The end of days! Armmmaaggedddddion! Transfiguation! Transmogrification! Dogs and cats living together...well, wait a minute!
Before you go bequeathing stuff to the nematodes who may be left, take a little bit of time to read this article. I know the rabid doomsdayers among you won't believe until you awaken December 22, 2012 (or the 24th depending on other factors) that the earth and all of us will still be here those days. So if you really, really feel things will happen the way sensationalistic authors and Hollywood claims, please feel free to donate all your worldly possessions to me so I can redistribute the wealth Christmas Day, 2012!
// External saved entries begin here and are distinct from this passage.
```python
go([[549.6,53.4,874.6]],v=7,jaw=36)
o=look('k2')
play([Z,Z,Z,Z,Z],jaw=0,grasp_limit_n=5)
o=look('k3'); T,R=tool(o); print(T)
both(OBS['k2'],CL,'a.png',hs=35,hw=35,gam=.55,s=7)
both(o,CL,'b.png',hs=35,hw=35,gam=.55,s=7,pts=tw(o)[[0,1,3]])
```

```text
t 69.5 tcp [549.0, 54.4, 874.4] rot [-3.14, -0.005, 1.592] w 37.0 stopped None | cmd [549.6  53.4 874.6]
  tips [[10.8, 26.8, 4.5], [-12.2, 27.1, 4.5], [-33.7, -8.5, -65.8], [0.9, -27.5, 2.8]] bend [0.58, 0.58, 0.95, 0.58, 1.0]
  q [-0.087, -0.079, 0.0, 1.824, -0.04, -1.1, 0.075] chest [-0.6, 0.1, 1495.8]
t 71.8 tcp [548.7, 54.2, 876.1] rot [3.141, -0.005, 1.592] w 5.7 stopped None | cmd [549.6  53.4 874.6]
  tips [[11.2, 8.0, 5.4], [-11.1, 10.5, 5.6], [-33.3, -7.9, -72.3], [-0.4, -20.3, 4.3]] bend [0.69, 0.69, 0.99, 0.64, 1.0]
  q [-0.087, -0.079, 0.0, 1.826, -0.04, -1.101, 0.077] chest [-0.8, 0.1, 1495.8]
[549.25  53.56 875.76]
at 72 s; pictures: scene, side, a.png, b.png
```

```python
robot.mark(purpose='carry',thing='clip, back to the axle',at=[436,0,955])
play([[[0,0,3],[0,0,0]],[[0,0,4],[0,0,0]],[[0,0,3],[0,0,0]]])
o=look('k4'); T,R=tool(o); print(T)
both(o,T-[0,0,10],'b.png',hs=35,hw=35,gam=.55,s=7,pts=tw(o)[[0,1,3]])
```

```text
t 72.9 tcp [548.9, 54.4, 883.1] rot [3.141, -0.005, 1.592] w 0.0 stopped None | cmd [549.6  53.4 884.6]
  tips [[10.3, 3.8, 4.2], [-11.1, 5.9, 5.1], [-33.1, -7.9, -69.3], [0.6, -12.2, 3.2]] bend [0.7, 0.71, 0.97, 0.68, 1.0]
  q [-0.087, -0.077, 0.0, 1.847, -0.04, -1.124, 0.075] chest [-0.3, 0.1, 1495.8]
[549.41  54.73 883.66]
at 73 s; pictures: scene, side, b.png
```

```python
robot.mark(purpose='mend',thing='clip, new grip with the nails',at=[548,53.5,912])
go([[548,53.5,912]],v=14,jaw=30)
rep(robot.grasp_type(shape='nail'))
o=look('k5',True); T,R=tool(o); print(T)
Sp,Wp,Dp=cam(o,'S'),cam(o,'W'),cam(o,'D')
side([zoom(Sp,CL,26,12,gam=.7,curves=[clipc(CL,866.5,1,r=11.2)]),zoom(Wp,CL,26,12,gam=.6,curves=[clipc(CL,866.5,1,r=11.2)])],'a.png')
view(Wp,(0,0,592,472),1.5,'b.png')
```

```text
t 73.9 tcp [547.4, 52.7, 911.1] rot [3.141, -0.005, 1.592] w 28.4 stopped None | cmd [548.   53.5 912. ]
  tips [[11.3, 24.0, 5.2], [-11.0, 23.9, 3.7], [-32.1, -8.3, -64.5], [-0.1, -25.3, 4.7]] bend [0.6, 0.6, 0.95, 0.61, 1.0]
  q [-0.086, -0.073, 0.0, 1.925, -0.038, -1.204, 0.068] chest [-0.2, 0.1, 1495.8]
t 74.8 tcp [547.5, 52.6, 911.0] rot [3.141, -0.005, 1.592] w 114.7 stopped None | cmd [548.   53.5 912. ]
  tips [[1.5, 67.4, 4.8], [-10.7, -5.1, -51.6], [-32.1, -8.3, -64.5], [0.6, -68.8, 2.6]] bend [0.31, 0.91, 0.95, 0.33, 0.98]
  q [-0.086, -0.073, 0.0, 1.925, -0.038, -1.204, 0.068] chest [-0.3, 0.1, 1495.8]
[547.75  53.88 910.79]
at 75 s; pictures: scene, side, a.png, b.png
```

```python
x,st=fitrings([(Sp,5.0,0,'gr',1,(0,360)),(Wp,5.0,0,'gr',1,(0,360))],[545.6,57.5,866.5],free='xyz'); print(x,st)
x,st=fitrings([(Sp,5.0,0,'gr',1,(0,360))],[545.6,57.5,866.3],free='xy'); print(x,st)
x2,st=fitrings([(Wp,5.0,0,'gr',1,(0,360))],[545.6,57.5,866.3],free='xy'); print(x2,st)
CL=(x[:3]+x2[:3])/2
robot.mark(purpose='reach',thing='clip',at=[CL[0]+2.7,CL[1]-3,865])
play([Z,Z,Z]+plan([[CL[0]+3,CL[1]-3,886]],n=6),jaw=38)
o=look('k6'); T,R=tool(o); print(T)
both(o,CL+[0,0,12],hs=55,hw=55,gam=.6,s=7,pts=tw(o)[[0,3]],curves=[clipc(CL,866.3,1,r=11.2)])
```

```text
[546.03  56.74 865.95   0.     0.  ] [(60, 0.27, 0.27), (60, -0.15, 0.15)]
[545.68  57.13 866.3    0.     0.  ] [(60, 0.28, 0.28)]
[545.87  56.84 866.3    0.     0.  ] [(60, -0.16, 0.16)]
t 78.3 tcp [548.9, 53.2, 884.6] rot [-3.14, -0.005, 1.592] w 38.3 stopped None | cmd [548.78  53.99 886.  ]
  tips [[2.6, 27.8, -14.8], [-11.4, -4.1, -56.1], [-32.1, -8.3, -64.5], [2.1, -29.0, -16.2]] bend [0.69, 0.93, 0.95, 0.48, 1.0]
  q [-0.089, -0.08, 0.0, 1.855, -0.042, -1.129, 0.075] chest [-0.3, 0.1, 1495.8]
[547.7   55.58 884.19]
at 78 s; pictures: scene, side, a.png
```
Below is the conclusion of the author. Don't believe it? Still think you're going to Valhalla or wherever? Then please send me your (good) stuff!
Worries about The End
More worrisome than the film itself is public hysteria around the actual date of December 21 (or 23), 2012, which has generated a great deal of fear and, for some people who are a bit more emotionally fragile, threats of suicide (see this article from National Geographic for more examples and information). This hysteria has been fed by the makers of the film for the purpose of hyping it, and it is growing increasingly difficult (particularly on the internet) to find voices of reason in an often-sinister wilderness of open speculation on the subject.
Hopefully, this hysteria will subside as calmer heads prevail and make their voices heard. Though we have a more-than-excellent chance of waking up on December 22 (or 24), 2012, in the same shape as we were when we went to sleep, we might want to keep an eye on those of us who are a bit more impressionable than others. Take a moment to let these worriers know they should take all the scary things they are reading on the internet about 2012 with a grain of salt - or twenty. After all, the ancient Maya didn't seem concerned enough to really write much of anything about it. Should we?